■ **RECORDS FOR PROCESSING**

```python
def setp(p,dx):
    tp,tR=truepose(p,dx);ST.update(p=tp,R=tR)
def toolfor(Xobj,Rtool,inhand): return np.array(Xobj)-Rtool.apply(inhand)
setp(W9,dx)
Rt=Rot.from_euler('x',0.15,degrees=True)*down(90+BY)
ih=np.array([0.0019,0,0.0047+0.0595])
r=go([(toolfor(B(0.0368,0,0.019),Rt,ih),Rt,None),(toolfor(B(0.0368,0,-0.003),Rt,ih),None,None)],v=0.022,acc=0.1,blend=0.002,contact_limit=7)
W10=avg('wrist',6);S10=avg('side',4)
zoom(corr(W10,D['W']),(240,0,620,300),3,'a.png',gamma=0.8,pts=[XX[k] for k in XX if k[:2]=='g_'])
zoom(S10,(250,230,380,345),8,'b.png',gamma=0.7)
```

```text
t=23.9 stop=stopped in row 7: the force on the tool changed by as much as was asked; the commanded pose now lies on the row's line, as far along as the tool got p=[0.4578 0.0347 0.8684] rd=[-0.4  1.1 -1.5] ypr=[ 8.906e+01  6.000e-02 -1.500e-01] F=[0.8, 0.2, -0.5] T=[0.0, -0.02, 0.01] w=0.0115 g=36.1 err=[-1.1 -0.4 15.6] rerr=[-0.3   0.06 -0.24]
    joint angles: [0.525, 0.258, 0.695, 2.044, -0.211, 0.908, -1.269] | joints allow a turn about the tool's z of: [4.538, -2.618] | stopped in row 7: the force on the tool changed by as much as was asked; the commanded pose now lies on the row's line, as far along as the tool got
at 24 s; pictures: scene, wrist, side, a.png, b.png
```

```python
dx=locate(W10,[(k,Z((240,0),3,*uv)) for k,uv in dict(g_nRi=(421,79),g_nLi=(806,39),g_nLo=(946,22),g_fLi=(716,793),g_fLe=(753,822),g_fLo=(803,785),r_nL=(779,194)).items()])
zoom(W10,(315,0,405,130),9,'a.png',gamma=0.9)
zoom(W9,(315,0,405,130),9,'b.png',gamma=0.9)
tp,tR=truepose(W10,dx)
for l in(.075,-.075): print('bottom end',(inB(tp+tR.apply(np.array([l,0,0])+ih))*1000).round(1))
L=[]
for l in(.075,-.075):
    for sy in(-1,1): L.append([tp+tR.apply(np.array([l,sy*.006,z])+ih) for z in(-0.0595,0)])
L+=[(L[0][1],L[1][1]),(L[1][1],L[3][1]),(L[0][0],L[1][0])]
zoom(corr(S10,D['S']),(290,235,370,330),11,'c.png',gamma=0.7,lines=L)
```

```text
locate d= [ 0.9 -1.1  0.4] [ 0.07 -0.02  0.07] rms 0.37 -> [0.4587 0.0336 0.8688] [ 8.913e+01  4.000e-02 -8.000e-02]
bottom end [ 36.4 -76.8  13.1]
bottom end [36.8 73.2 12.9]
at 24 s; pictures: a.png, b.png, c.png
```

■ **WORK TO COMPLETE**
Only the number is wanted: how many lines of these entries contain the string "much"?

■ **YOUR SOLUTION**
2